At first I thought "You Grow Girl" was going to be a disappointment. The introduction seemed to be very specific towards urban gardening. I'd read the summary and the reviews online and while it talked a lot about "small space" gardening it never suggested the book was solely for the urbanites. There's even one point during the introduction that suburbanites seem to be all wealthy white women with too much time and money.

That's not me. I live in my parents garage because I can't afford a place where both me and my dog can live (and living without my dog is not an option. When you make a commitment to an animal its for life. End of story).

But the problem with the book seems to lie solely in the introduction (which FYI editors & writers you don't want to exclude a whole population with your introduction if your book isn't quite so slanted).

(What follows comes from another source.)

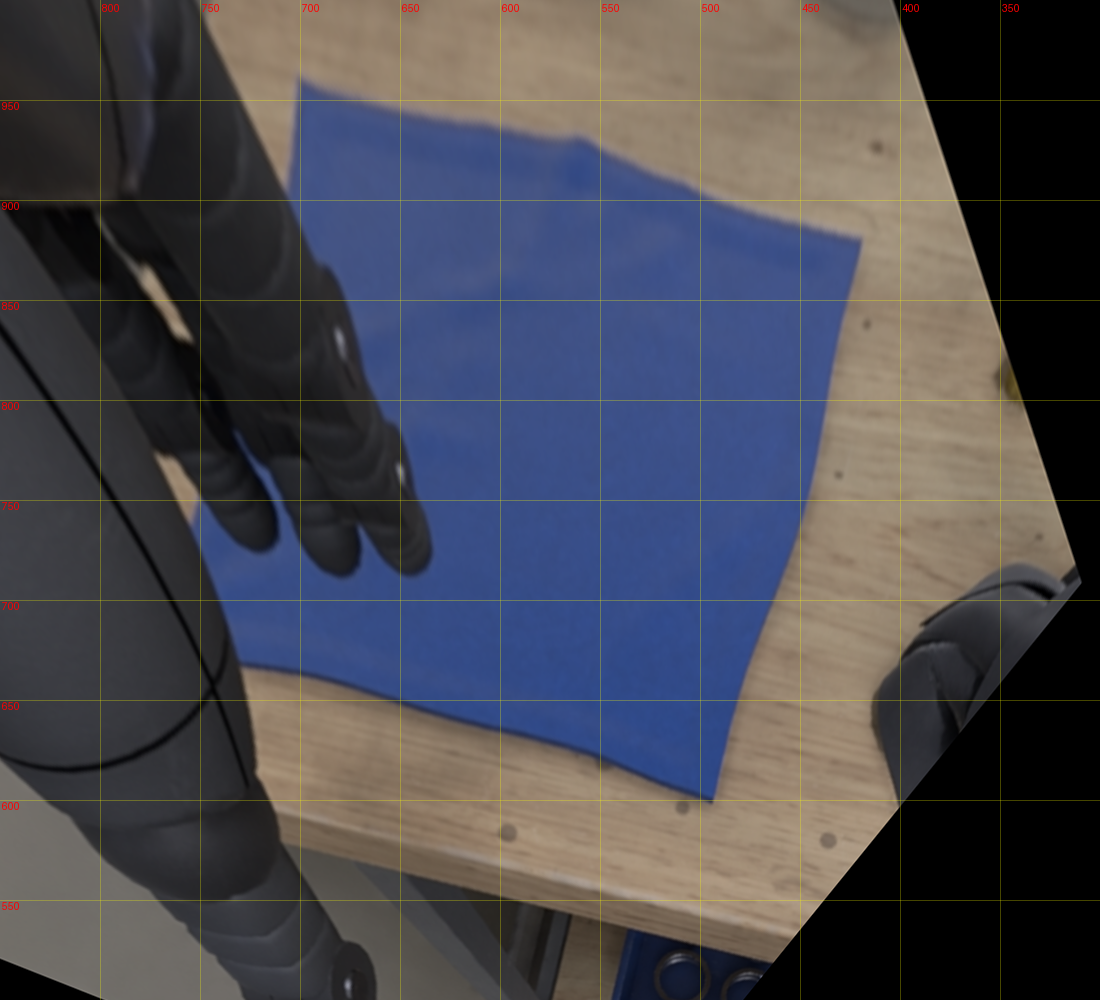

I've been wanting to review the book for a few months. The problem is everybody wanted to borrow it. Everyone who has looked at the book likes different things about it. Different projects have jumped out at them. The easy projects are one of the best parts about this book. They're practical, inexpensive and well explained.

Another thing I like about this book is that organic is not a huge scary word. I don't feel like I have to make a political commitment or life commitment to "organic." In fact my garden is not going to be 100% organic BUT I feel like I can go mostly organic and that's A-okay. I'm trying to cut out the miracle grow (manure here I come!) and I'm going to try some non-chemical pesticide options. But the soil I buy is not Certified Organic (it's Hyponex Topsoil which I've used for years and trust) and I just buy whatever seeds/plants suit my fancy. The book did not evangelize organic--at least not in an off-putting way--it just gave me my options.

Probably the best thing about this book is that it's made me willing to try new things. I've started seeds indoor this year (we'll see how that goes). I bought *gasp* organic seed starter rather than miracle grow. I used manure in my garden for the first time. My tomato plants are going to be heirloom because now I know what heirloom is. Overall the book has just broadened my gardening horizons without being fussy or pretentious.

It's got nice crafty projects without becoming a craft book. The pictures and illustrations are superb. It's a good gardening book for the beginner or dabbler.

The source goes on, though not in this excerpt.